In humans, type I FcγRs are classified based on the signalling motifs of their intracellular domains. Activating FcγRs include FcγRI, FcγRIIa, FcγRIIc and FcγRIIIa, which contain immunoreceptor tyrosine activating motifs (ITAM)s. FcγRs are differentially expressed on the surface of lymphoid and myeloid cells and modulated by proinflammatory cytokines, for example, FcγRIIA is expressed on the surface of neutrophils, macrophages and monocytes but FcγRIIC is not. IgG Immune complexes are known to activate type I FcγRIIA/C receptors after binding, leading to a rise in calcium levels and an activation of downstream signalling cascades including ERK, p38 and JNK. These signalling cascades ultimately lead to phagocytosis, cytokine secretion, apoptosis or other numerous active immune responses including upregulating of B cell production.

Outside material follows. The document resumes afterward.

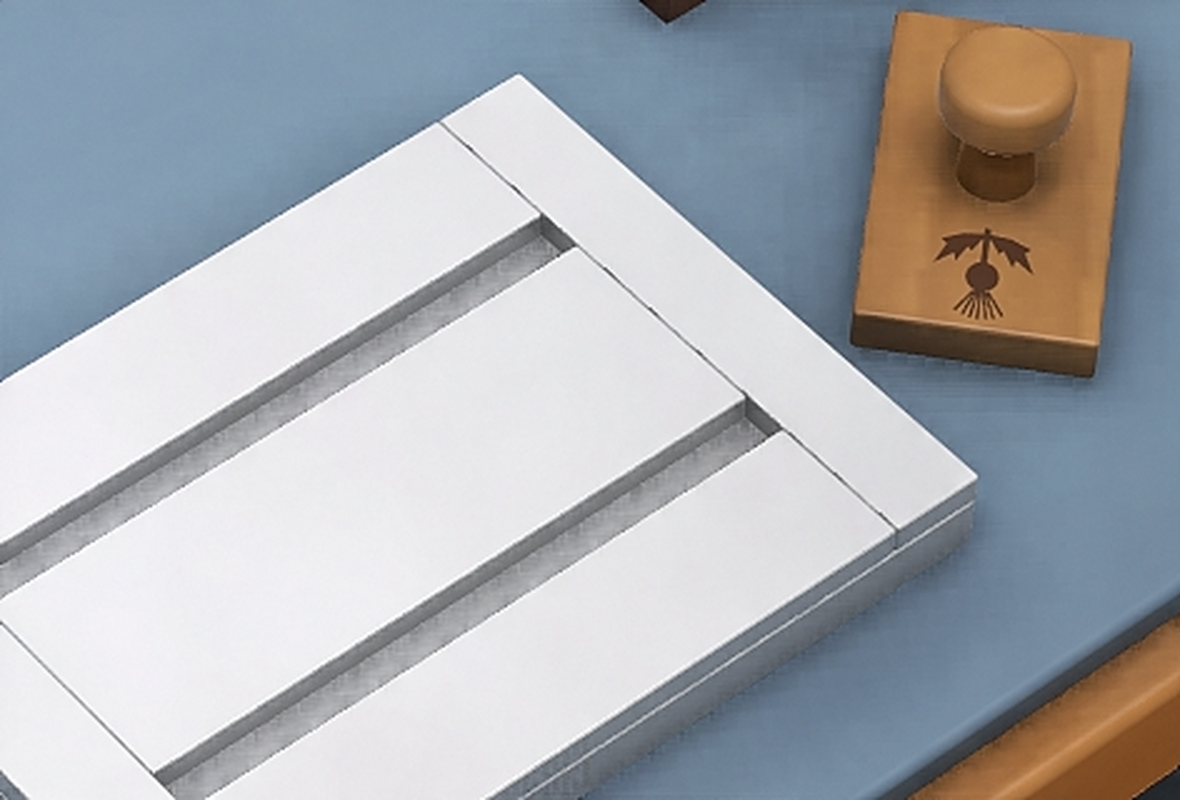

Monomeric IgG is present at high levels in the serum, therefore FcγRIIA/C has low affinity for IgG to prevent monomeric IgG binding and non-specific activation. Mutations/polymorphisms of FcγRIIA/C are associated with autoimmune conditions and increased susceptibility for Kawasaki’s disease or an IVIg anaphylactic reaction. It is also linked to a decreased vaccine efficacy for HIV.

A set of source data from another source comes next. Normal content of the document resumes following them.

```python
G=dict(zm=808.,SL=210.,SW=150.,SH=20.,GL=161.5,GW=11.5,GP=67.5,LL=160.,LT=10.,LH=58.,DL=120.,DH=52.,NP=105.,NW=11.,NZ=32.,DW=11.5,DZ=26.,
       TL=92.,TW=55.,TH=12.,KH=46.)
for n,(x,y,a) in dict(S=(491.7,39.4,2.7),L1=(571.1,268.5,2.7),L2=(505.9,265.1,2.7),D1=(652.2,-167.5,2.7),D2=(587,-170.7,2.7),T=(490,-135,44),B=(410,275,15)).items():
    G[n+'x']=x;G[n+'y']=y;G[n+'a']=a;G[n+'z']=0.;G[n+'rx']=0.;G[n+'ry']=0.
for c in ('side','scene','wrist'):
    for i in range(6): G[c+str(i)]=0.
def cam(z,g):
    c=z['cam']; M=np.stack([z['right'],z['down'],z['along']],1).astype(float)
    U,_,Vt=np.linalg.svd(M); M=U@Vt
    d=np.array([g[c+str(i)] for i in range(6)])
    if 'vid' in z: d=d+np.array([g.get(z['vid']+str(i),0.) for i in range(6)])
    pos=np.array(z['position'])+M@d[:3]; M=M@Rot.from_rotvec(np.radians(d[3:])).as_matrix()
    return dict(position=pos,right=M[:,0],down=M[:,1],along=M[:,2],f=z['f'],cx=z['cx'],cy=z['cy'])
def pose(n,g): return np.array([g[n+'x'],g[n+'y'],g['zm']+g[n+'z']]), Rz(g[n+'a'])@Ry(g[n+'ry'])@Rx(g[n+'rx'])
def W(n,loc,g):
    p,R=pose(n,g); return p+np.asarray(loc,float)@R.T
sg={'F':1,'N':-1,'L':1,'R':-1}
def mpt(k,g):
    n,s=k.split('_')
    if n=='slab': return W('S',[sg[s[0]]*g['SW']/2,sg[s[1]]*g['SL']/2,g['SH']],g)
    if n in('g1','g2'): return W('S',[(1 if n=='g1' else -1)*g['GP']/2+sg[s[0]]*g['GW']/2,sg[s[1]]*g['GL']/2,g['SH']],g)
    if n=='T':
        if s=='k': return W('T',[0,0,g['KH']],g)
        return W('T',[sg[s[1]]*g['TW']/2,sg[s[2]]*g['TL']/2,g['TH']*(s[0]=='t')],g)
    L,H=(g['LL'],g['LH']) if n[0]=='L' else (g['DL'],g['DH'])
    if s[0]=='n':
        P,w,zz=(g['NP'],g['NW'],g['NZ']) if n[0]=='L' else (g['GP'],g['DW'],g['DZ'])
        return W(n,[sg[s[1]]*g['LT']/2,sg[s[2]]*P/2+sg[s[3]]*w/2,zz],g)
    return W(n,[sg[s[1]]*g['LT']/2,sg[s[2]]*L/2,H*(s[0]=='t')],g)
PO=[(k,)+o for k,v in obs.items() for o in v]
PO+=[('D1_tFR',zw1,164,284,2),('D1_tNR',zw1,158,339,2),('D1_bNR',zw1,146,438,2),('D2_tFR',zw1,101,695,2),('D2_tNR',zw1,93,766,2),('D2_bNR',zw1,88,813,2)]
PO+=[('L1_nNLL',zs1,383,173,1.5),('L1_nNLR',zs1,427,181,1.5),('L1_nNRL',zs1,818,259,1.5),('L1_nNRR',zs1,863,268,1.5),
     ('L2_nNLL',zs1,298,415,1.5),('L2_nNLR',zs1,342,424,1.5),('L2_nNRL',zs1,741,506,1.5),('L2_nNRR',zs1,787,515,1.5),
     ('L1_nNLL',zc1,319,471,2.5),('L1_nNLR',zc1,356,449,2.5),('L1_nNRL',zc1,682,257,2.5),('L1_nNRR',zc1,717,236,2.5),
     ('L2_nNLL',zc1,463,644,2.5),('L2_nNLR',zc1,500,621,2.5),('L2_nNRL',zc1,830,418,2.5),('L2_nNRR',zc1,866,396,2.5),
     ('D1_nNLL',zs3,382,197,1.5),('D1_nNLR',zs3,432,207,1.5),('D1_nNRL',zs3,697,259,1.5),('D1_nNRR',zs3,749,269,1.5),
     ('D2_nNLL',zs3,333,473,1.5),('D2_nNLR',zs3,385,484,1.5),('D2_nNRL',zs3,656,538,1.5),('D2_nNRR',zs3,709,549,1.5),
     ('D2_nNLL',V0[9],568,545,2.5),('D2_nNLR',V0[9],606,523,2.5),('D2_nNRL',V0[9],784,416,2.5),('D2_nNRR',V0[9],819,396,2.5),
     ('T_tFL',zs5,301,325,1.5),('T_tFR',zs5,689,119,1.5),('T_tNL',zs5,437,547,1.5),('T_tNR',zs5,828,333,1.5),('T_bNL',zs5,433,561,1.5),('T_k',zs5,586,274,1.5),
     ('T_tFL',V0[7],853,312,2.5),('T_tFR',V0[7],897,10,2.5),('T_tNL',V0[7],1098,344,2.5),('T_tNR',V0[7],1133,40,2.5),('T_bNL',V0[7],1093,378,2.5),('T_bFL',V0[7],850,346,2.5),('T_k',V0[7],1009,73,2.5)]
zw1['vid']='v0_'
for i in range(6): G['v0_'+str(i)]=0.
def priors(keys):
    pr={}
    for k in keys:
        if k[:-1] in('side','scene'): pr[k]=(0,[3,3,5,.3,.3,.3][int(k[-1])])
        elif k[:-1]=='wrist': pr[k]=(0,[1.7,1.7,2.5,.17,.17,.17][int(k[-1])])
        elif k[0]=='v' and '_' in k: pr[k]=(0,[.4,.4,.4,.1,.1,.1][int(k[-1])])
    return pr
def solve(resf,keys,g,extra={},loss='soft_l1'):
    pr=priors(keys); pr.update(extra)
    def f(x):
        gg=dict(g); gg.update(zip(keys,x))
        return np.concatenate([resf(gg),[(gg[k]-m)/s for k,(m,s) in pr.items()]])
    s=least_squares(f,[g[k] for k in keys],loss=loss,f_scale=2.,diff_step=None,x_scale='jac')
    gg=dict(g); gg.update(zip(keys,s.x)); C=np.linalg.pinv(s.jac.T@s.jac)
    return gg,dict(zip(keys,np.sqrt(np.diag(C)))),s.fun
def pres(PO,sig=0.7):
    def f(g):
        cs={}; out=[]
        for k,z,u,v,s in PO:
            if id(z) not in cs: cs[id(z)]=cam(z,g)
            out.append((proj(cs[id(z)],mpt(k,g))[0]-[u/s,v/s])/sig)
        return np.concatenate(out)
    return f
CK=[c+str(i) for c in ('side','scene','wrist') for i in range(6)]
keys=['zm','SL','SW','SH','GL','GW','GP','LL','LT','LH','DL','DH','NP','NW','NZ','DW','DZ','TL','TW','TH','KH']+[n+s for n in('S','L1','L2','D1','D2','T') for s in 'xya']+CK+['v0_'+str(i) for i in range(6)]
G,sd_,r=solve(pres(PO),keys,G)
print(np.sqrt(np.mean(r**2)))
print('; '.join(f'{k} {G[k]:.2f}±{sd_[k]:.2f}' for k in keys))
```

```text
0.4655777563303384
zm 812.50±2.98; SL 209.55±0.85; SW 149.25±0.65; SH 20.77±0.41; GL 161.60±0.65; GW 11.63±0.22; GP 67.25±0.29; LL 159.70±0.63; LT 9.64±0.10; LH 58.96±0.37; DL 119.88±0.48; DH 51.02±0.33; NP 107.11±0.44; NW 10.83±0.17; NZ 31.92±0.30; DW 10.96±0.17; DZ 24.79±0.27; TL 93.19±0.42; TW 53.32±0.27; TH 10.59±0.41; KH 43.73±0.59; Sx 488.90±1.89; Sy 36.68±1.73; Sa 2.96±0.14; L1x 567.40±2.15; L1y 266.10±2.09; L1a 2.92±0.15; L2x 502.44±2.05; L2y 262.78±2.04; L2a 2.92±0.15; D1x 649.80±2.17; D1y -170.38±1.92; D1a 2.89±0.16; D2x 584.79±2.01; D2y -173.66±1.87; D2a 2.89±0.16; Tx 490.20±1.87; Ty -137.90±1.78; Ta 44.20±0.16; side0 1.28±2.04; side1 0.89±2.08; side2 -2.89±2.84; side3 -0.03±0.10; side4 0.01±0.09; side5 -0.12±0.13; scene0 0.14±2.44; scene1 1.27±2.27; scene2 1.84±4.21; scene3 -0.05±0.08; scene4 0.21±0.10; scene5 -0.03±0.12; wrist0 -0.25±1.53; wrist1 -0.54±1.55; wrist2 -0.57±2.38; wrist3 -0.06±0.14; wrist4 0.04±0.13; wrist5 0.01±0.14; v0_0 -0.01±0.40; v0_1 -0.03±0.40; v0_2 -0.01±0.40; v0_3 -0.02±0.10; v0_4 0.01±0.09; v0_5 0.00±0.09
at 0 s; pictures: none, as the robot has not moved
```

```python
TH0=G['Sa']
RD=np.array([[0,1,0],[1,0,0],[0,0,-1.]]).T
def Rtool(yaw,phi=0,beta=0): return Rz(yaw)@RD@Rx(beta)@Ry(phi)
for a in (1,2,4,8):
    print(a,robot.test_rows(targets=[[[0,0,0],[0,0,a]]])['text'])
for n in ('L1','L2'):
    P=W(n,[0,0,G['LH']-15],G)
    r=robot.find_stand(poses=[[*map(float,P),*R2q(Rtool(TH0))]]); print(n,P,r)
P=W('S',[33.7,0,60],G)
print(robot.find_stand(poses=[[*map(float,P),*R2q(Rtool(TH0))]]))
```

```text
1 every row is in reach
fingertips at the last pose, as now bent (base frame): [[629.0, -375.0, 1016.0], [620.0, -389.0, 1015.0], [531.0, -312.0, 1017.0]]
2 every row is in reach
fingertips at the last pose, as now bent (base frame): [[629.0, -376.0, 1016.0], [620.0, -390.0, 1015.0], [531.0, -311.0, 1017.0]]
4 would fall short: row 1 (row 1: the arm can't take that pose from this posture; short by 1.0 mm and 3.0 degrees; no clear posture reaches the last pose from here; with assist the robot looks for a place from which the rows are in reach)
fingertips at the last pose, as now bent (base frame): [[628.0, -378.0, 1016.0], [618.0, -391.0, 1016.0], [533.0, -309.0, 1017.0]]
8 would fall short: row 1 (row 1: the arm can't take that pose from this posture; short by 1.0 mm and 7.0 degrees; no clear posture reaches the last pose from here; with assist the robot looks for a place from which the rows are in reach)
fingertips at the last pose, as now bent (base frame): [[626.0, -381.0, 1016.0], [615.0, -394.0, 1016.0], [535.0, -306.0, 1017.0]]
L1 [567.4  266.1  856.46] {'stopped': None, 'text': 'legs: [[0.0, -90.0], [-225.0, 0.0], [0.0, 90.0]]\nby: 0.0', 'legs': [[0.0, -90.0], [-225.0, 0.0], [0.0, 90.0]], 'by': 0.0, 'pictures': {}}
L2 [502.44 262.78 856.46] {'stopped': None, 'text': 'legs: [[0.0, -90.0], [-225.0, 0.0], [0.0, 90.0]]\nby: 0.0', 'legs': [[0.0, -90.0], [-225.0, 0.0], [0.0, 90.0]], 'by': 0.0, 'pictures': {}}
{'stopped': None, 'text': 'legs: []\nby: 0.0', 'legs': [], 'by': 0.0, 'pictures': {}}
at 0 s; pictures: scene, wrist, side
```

Antibody treatments are a key area of research for cancers as a checkpoint therapy. Inhibition of activatory FcγR like FcγRIIA/C could also block development of inflammatory diseases. In mice models, small ligand analogues for FcγRIIA inhibit macrophage TNF secretion plus platelet activation while also halt the development and progression of collagen-induced arthritis (CIA). Understanding the FcγRIIA/C roles with greater clarity will enhance the progress of anti-inflammatory agents to aid autoimmune conditions. This antibody could be a useful research tool for the development of novel immunotherapeutic approaches.